Nik Krasno | 19850 comments J. wrote: "...You are constantly hit with low level background radiation. In fact, you are yourself very slightly radioactive...."

Me personally, I'm radiation proof by Chernobyl :)
When one of those already "sleeping beauties" wakes up, we'll appraise the damage, if any. Seems to preserve embryos fine..


message 202: by Ian (new)

Ian Miller | 1857 comments J. wrote: "I'm not sure that being froze for hundreds to thousands of years is a great way to travel. You won't rot because at those temperatures because you are nearly chemically inert. But nuclear decay doe..."

Not sure how you wake up dead :-) However, there is a further problem: chemistry. At very low temperatures quantum tunneling still applies so chemical reactions continue, and these, following the second law of thermodynamics, try to increase the entropy. You could be resurrected as "soup and bone". This problem is overcome for the living by repair mechanisms, and the entropy issue is overcome buy doing what chemists call work on the system, i.e. there is an energy input to overcome the entropic decay. But if you are frozen, no energy input.

A further problem arises because your cells are full of water, which expands on freezing, thus rupturing cells. More soup!


message 203: by Ian (new)

Ian Miller | 1857 comments Nik wrote: "J. wrote: "...You are constantly hit with low level background radiation. In fact, you are yourself very slightly radioactive...."

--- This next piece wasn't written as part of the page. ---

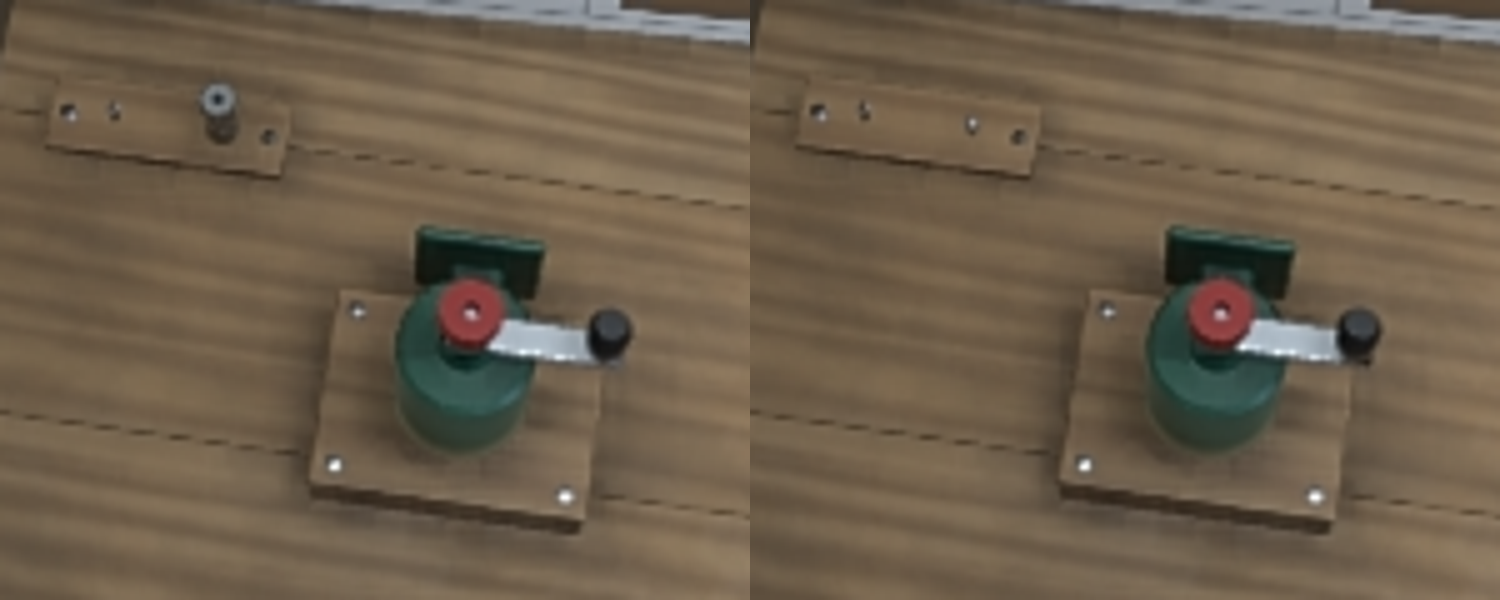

Me personally, I'm radiation proof by Chernobyl :)
When one of th..."


For hundreds of thousands of years? Mind you, one proposal has been to send lots of embryos, or even sperm and eggs, and have robots to raise the offspring and educate them.

I still think a massive habitat, where generations live and die en route, or travelling at near light speed, is more hopeful.


message 204: by J. (new)

J. Gowin | 7977 comments Ian wrote: "Not sure how you wake up dead :-)"

https://youtu.be/Jr_nhywjNHM


message 205: by J. (new)

J. Gowin | 7977 comments Nik, those embryos are small clumps of undifferentiated stem cells which are flash frozen for a few years. They are not complex organisms kept on ice for centuries.

Ian, I agree that controlling crystal growth is the first hurdle.

As for the actual way in which one wakes up dead, gentlemen, meet Hisashi Ouchi.
https://youtu.be/2Y-I5BbjwNI

That nightmare is what a successfully frozen and thawed traveler could wake-up to after a couple of centuries on ice.


message 206: by J. (new)

J. Gowin | 7977 comments Ian wrote: "I still think a massive habitat, where generations live and die en route, or travelling at near light speed, is more hopeful."

Traveling at velocities near light speed would certainly cut your travel time. But it would kill you. The Doppler Effect would blue shift the light from everything in front of you up into the gamma range.


message 207: by Nik (new)

Nik Krasno | 19850 comments Yeah, I know, too early to jump for joy, however the link mentions that about 200(?) dudes have undertaken that journeys, let’s see what befalls them when they wake and whether long term preservation works.
Of course, there are other prospective options for resurrection from even a small piece of biomaterial, as you’d brought our attention earlier to mammoths 🦣


message 208: by Ian (new)

Ian Miller | 1857 comments J. wrote: "Ian wrote: "I still think a massive habitat, where generations live and die en route, or travelling at near light speed, is more hopeful."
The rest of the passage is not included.